GRAMMY Magazine - July 25, 2003
 1 Creative License
Some analysts are proposing compulsory licenses as the answer to
digital piracy
2 GRAMMY.com
Xeni Jardin
 3 Pay artists fairly. Give fans convenient and affordable access to online
music. Sounds simple enough, but millions of downloads and dollars into
the digital music dilemma, these fundamental issues are still unresolved.
Despite millions spent in legal fees to combat illicit filesharing, audience
demand continue strong, as demonstrated by the rising popularity of P2P
networks like Kazaa and BearShare. Early attempts at subscription services
like MusicNet and Pressplay have resulted in only limited success. Now
an increasing number of technologists and music industry executives are
talking about an alternative they believe might be the answer: compulsory-license
models.
 4 Here's how "compulsories" might work. Music fans would pay
a sort of "download tax" on services and devices (computers,
Internet access, MP3 players), then download, listen to and share all
of the online music they want. The collected funds would form a pool of
revenue from which musicians and rights holders are paid.
5 How would the money be divided? Some plans would split revenue, using
statistical models of the number of people who listen to a copyrighted
piece of music and calculating estimated audience size with random sampling.

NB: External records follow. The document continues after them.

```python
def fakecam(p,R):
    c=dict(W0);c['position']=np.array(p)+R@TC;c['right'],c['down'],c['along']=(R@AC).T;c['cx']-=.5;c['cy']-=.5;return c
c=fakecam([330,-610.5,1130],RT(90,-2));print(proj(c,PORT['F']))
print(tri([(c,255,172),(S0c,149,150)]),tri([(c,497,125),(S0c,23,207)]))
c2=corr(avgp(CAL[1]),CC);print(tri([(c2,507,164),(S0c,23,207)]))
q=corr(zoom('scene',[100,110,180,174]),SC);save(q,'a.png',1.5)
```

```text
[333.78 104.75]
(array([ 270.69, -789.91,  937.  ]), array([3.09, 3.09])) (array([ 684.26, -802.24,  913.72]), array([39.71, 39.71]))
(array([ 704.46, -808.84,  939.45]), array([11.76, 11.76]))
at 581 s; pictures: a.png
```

Other plans involve embedding a watermark (a sort of digital "identification
tag") in each work, then following the actual traffic of those marks
to tally up real-world use.
 6 Compulsory schemes aren't a new idea. Earlier precedents in broadcast-media
history include radio licensing, in which standard rates are set with
ASCAP, BMI and SESAC. But the buzz around compulsories as a way to generate
revenue from downloadable music and movies is sparking a new wave of discussion
among policy makers, technology developers, artists and others. Prominent
academic voices in the debate over compulsories include law professors
such as Lawrence Lessig of Stanford and Neil Netanel of the University
of Texas, as well as computer science professor Ed Felten of Princeton.

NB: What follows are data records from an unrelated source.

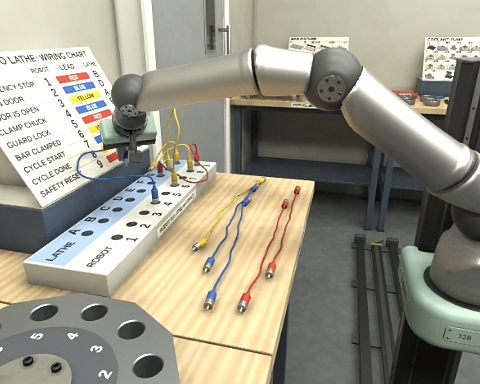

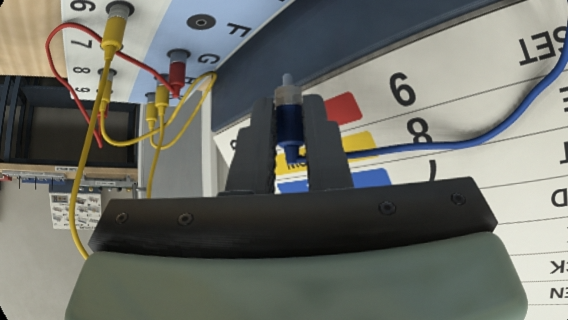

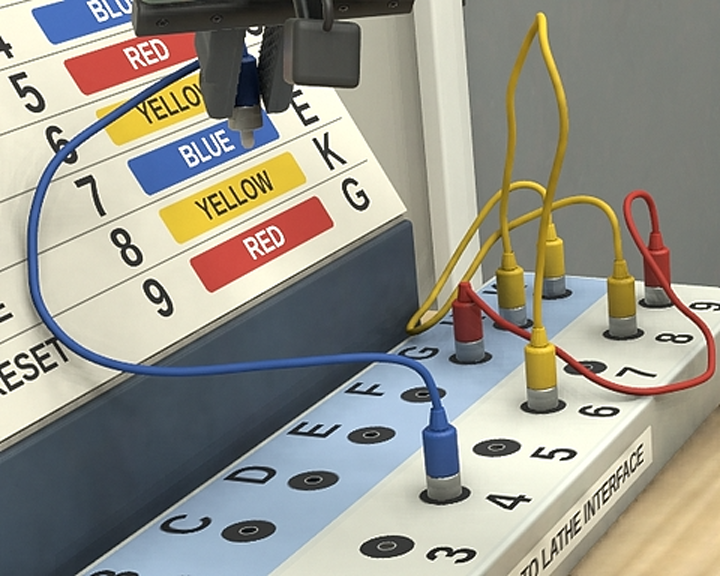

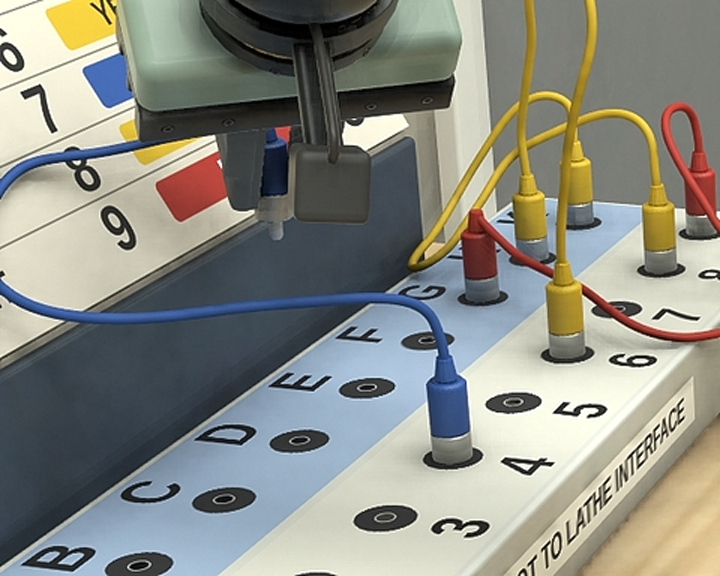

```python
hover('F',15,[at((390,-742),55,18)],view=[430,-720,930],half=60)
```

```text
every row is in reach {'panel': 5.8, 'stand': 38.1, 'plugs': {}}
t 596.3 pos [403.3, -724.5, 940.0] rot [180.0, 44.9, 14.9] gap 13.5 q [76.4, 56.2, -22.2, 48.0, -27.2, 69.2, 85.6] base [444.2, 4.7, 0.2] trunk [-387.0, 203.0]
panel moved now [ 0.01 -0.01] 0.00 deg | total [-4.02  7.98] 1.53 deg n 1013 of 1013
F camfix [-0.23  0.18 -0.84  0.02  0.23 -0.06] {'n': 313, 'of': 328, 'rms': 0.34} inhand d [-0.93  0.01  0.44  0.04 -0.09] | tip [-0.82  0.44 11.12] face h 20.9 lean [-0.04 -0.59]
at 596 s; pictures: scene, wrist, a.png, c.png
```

 7 Hundreds of millions of dollars in profits are already being earned each
year through digital music distribution, so the pro-compulsories argument
goes, but not by artists or labels. Instead, digital music fans pay ISPs,
blank-disc manufacturers, and PC- or software-makers: each a necessary
component in the digital-music food chain.
8 Instead of criminalizing filesharing, advocates argue, why not introduce
compulsory-license schemes that would pay creators for their work while
taking into account the inherently uncontrollable nature of digital music
files?
 9 But the devil is in the details, and no matter which model you choose,
there are plenty of details to sort out. How would usage be tallied? How
would audience size be estimated? If you apply the compulsory model to
music, what about movies or books? What about international territories?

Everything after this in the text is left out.